Incyte this morning teed up a fresh look at data from its early-stage study of its closely watched IDO1 drug epacadostat combined with Merck’s PD-1 checkpoint therapy Keytruda. And the update — a little more than week after the first preliminary data were reported — is encouraging some analysts to anticipate a success for its pivotal trial of the immunotherapy duo, which is now underway.
In the lead up to the big ESMO meeting this weekend, investigators for Incyte $INCY say that they tracked progression-free survival rates of 74 percent and 57 percent after 6 months and 12 months. The study has not yet matured enough for the researchers to pin down a median PFS rate. But the complete response rate has increased slightly to 26%.
In a statement, Incyte noted:
The objective response rate (ORR) and disease control rate (DCR) remained consistent with the previously published abstract data, at 58 percent (12 months) and 74 percent (6 months), respectively. All responses are confirmed and ongoing (median follow-up among responders 56 plus [range of 46 to 90 plus] weeks).

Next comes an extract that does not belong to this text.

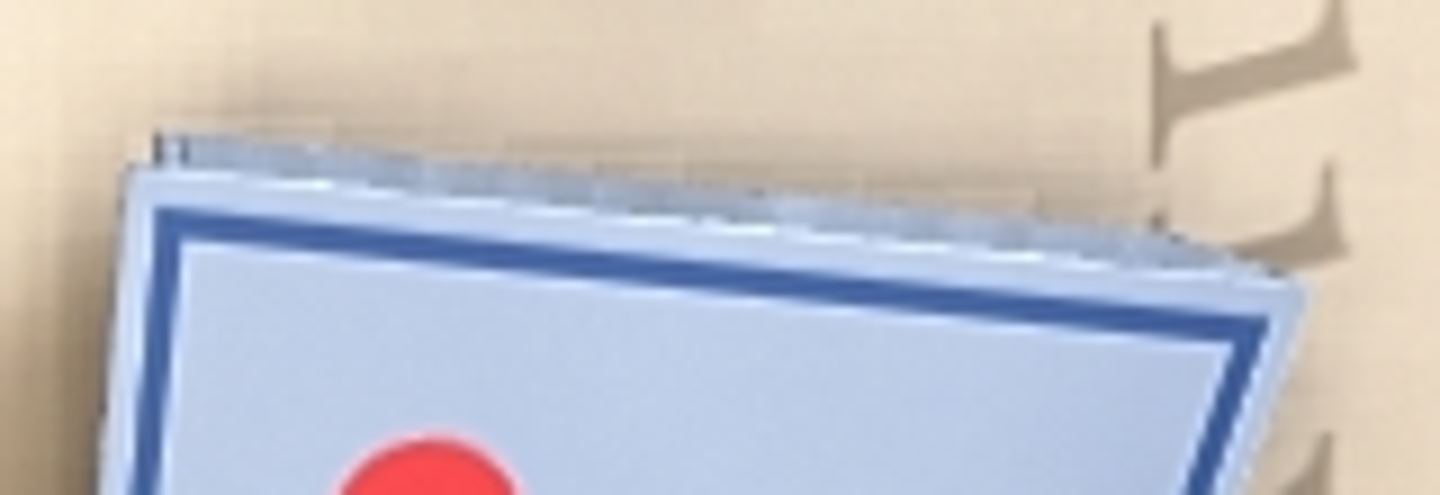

RBC’s Simos Simeonidis offered a quick thumbs up on the results this morning, noting that the data look good compared to rival combinations. He ticked off reasons for optimism:
1) after three more months of follow-up, since the March 28th data cutoff of the abstract, the PFS was not reached; this increases our confidence that the combo of epacadostat+pembro will end up with mPFS that will be superior of the ipi+nivo combo (mPFS 11.5 months); 2) the 12- and 6-month PFS discussed in the poster of 57% and 74%, respectively, compare favorably with the respective PFS of results from trials of other immunotherapy regimens; 3) the response rate remained robust and steady, including an additional patient whose PR became a CR; all this while the responses remained durable; 4) 83% (5/6) of melanoma patients treated with 100mg or more of epacadostat were responders; 5) the safety of the combination remained benign, both in terms of numbers (19% G3/4) and in terms of types of TEAEs. There are data in the poster about responses in additional tumors, including lung and kidney; however, we have a harder time having as strong an opinion on them, given the small number of patients tested in each tumor type. Our key takeaway is that epacadostat is a very active and safe agent in melanoma and this data presentation appears to confirm/reinforce the company’s decision to move into the Phase III setting.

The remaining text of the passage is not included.